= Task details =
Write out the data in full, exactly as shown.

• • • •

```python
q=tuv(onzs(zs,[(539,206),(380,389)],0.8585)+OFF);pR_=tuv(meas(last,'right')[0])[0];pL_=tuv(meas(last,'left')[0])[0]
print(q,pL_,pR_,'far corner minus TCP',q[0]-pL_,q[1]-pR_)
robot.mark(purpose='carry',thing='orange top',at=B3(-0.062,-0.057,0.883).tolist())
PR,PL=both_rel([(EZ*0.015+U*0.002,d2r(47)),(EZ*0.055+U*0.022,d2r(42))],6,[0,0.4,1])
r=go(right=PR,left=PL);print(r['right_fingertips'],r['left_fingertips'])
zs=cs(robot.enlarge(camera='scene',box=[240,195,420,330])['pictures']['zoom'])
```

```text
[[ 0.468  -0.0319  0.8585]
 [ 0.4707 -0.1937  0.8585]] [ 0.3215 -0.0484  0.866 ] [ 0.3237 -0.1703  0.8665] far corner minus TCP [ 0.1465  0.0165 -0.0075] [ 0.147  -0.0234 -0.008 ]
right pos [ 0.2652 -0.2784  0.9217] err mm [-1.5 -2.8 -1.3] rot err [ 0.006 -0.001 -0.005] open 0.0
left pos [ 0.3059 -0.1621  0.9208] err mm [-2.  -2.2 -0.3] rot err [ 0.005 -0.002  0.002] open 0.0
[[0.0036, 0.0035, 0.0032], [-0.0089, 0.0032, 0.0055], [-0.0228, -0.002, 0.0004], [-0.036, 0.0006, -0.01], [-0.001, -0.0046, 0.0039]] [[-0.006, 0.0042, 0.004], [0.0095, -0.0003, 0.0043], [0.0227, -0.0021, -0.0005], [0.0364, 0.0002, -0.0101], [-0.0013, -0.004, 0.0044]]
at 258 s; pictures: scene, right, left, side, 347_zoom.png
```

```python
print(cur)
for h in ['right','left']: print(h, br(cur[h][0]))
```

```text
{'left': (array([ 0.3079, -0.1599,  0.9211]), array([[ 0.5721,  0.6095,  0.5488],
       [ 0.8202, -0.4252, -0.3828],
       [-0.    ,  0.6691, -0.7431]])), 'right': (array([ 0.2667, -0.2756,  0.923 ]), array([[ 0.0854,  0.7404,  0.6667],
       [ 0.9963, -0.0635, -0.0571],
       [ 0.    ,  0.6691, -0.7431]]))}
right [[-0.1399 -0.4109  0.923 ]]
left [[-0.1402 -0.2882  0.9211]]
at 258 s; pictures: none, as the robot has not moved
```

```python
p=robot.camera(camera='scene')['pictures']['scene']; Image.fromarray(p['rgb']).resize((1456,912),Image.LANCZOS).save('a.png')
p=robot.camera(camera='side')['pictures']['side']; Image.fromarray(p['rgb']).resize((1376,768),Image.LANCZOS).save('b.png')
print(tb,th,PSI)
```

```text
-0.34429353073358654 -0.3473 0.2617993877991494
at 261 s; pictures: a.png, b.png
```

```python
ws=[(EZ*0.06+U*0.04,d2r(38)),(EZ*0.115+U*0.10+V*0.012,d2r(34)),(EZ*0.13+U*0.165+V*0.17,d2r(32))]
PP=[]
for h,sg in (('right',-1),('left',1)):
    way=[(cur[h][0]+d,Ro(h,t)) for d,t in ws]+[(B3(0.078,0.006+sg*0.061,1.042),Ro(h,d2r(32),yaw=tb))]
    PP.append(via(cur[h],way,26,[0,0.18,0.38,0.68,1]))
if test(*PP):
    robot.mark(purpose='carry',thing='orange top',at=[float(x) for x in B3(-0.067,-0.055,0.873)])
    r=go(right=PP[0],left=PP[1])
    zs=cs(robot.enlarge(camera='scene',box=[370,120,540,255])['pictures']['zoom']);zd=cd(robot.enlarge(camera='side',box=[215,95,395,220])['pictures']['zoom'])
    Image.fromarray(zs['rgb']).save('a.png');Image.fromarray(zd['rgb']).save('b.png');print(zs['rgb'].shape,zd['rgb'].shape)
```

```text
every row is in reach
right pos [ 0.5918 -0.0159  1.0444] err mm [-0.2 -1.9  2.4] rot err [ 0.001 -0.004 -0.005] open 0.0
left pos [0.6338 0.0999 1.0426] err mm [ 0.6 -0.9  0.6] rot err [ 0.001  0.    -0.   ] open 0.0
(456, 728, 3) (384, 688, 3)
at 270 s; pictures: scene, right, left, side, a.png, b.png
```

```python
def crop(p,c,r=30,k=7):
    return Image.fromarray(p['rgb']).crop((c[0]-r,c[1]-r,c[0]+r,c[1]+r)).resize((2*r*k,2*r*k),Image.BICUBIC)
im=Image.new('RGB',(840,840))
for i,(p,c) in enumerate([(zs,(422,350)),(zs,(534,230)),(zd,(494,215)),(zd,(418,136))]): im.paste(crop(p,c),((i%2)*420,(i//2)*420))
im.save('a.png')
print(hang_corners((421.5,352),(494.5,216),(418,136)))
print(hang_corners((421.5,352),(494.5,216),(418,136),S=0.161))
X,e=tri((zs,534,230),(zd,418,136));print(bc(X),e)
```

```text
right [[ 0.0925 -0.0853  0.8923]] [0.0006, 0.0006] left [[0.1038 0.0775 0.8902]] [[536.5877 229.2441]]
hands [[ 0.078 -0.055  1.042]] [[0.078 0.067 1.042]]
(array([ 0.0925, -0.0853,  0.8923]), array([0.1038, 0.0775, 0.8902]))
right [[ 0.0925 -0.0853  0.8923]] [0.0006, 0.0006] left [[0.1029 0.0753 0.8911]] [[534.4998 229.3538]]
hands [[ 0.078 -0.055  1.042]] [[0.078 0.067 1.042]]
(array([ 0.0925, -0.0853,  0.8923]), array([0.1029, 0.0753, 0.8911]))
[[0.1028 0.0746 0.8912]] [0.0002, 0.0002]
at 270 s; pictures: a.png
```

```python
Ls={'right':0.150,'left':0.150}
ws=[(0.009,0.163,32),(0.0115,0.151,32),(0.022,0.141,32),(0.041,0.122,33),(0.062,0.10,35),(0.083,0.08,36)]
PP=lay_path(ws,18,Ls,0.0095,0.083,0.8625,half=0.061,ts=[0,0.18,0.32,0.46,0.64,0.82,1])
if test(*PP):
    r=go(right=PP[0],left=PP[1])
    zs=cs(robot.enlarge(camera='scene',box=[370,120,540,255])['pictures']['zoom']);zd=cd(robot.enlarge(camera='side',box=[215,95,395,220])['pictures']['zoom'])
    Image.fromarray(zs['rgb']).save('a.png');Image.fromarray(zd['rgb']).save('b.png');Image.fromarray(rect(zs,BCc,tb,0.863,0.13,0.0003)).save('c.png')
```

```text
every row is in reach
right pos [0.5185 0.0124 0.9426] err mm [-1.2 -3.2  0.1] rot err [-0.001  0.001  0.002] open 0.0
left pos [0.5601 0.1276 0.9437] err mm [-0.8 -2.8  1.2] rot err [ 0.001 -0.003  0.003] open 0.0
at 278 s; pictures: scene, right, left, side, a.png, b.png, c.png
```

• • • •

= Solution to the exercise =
```python
q=tuv(onzs(zs,[(539,206),(380,389)],0.8585)+OFF);pR_=tuv(meas(last,'right')[0])[0];pL_=tuv(meas(last,'left')[0])[0]
print(q,pL_,pR_,'far corner minus TCP',q[0]-pL_,q[1]-pR_)
robot.mark(purpose='carry',thing='orange top',at=B3(-0.062,-0.057,0.883).tolist())
PR,PL=both_rel([(EZ*0.015+U*0.002,d2r(47)),(EZ*0.055+U*0.022,d2r(42))],6,[0,0.4,1])
r=go(right=PR,left=PL);print(r['right_fingertips'],r['left_fingertips'])
zs=cs(robot.enlarge(camera='scene',box=[240,195,420,330])['pictures']['zoom'])
```

```text
[[ 0.468  -0.0319  0.8585]
 [ 0.4707 -0.1937  0.8585]] [ 0.3215 -0.0484  0.866 ] [ 0.3237 -0.1703  0.8665] far corner minus TCP [ 0.1465  0.0165 -0.0075] [ 0.147  -0.0234 -0.008 ]
right pos [ 0.2652 -0.2784  0.9217] err mm [-1.5 -2.8 -1.3] rot err [ 0.006 -0.001 -0.005] open 0.0
left pos [ 0.3059 -0.1621  0.9208] err mm [-2.  -2.2 -0.3] rot err [ 0.005 -0.002  0.002] open 0.0
[[0.0036, 0.0035, 0.0032], [-0.0089, 0.0032, 0.0055], [-0.0228, -0.002, 0.0004], [-0.036, 0.0006, -0.01], [-0.001, -0.0046, 0.0039]] [[-0.006, 0.0042, 0.004], [0.0095, -0.0003, 0.0043], [0.0227, -0.0021, -0.0005], [0.0364, 0.0002, -0.0101], [-0.0013, -0.004, 0.0044]]
at 258 s; pictures: scene, right, left, side, 347_zoom.png
```

```python
print(cur)
for h in ['right','left']: print(h, br(cur[h][0]))
```

```text
{'left': (array([ 0.3079, -0.1599,  0.9211]), array([[ 0.5721,  0.6095,  0.5488],
       [ 0.8202, -0.4252, -0.3828],
       [-0.    ,  0.6691, -0.7431]])), 'right': (array([ 0.2667, -0.2756,  0.923 ]), array([[ 0.0854,  0.7404,  0.6667],
       [ 0.9963, -0.0635, -0.0571],
       [ 0.    ,  0.6691, -0.7431]]))}
right [[-0.1399 -0.4109  0.923 ]]
left [[-0.1402 -0.2882  0.9211]]
at 258 s; pictures: none, as the robot has not moved
```

```python
p=robot.camera(camera='scene')['pictures']['scene']; Image.fromarray(p['rgb']).resize((1456,912),Image.LANCZOS).save('a.png')
p=robot.camera(camera='side')['pictures']['side']; Image.fromarray(p['rgb']).resize((1376,768),Image.LANCZOS).save('b.png')
print(tb,th,PSI)
```

```text
-0.34429353073358654 -0.3473 0.2617993877991494
at 261 s; pictures: a.png, b.png
```

```python
ws=[(EZ*0.06+U*0.04,d2r(38)),(EZ*0.115+U*0.10+V*0.012,d2r(34)),(EZ*0.13+U*0.165+V*0.17,d2r(32))]
PP=[]
for h,sg in (('right',-1),('left',1)):
    way=[(cur[h][0]+d,Ro(h,t)) for d,t in ws]+[(B3(0.078,0.006+sg*0.061,1.042),Ro(h,d2r(32),yaw=tb))]
    PP.append(via(cur[h],way,26,[0,0.18,0.38,0.68,1]))
if test(*PP):
    robot.mark(purpose='carry',thing='orange top',at=[float(x) for x in B3(-0.067,-0.055,0.873)])
    r=go(right=PP[0],left=PP[1])
    zs=cs(robot.enlarge(camera='scene',box=[370,120,540,255])['pictures']['zoom']);zd=cd(robot.enlarge(camera='side',box=[215,95,395,220])['pictures']['zoom'])
    Image.fromarray(zs['rgb']).save('a.png');Image.fromarray(zd['rgb']).save('b.png');print(zs['rgb'].shape,zd['rgb'].shape)
```

```text
every row is in reach
right pos [ 0.5918 -0.0159  1.0444] err mm [-0.2 -1.9  2.4] rot err [ 0.001 -0.004 -0.005] open 0.0
left pos [0.6338 0.0999 1.0426] err mm [ 0.6 -0.9  0.6] rot err [ 0.001  0.    -0.   ] open 0.0
(456, 728, 3) (384, 688, 3)
at 270 s; pictures: scene, right, left, side, a.png, b.png
```

```python
def crop(p,c,r=30,k=7):
    return Image.fromarray(p['rgb']).crop((c[0]-r,c[1]-r,c[0]+r,c[1]+r)).resize((2*r*k,2*r*k),Image.BICUBIC)
im=Image.new('RGB',(840,840))
for i,(p,c) in enumerate([(zs,(422,350)),(zs,(534,230)),(zd,(494,215)),(zd,(418,136))]): im.paste(crop(p,c),((i%2)*420,(i//2)*420))
im.save('a.png')
print(hang_corners((421.5,352),(494.5,216),(418,136)))
print(hang_corners((421.5,352),(494.5,216),(418,136),S=0.161))
X,e=tri((zs,534,230),(zd,418,136));print(bc(X),e)
```

```text
right [[ 0.0925 -0.0853  0.8923]] [0.0006, 0.0006] left [[0.1038 0.0775 0.8902]] [[536.5877 229.2441]]
hands [[ 0.078 -0.055  1.042]] [[0.078 0.067 1.042]]
(array([ 0.0925, -0.0853,  0.8923]), array([0.1038, 0.0775, 0.8902]))
right [[ 0.0925 -0.0853  0.8923]] [0.0006, 0.0006] left [[0.1029 0.0753 0.8911]] [[534.4998 229.3538]]
hands [[ 0.078 -0.055  1.042]] [[0.078 0.067 1.042]]
(array([ 0.0925, -0.0853,  0.8923]), array([0.1029, 0.0753, 0.8911]))
[[0.1028 0.0746 0.8912]] [0.0002, 0.0002]
at 270 s; pictures: a.png
```

```python
Ls={'right':0.150,'left':0.150}
ws=[(0.009,0.163,32),(0.0115,0.151,32),(0.022,0.141,32),(0.041,0.122,33),(0.062,0.10,35),(0.083,0.08,36)]
PP=lay_path(ws,18,Ls,0.0095,0.083,0.8625,half=0.061,ts=[0,0.18,0.32,0.46,0.64,0.82,1])
if test(*PP):
    r=go(right=PP[0],left=PP[1])
    zs=cs(robot.enlarge(camera='scene',box=[370,120,540,255])['pictures']['zoom']);zd=cd(robot.enlarge(camera='side',box=[215,95,395,220])['pictures']['zoom'])
    Image.fromarray(zs['rgb']).save('a.png');Image.fromarray(zd['rgb']).save('b.png');Image.fromarray(rect(zs,BCc,tb,0.863,0.13,0.0003)).save('c.png')
```

```text
every row is in reach
right pos [0.5185 0.0124 0.9426] err mm [-1.2 -3.2  0.1] rot err [-0.001  0.001  0.002] open 0.0
left pos [0.5601 0.1276 0.9437] err mm [-0.8 -2.8  1.2] rot err [ 0.001 -0.003  0.003] open 0.0
at 278 s; pictures: scene, right, left, side, a.png, b.png, c.png
```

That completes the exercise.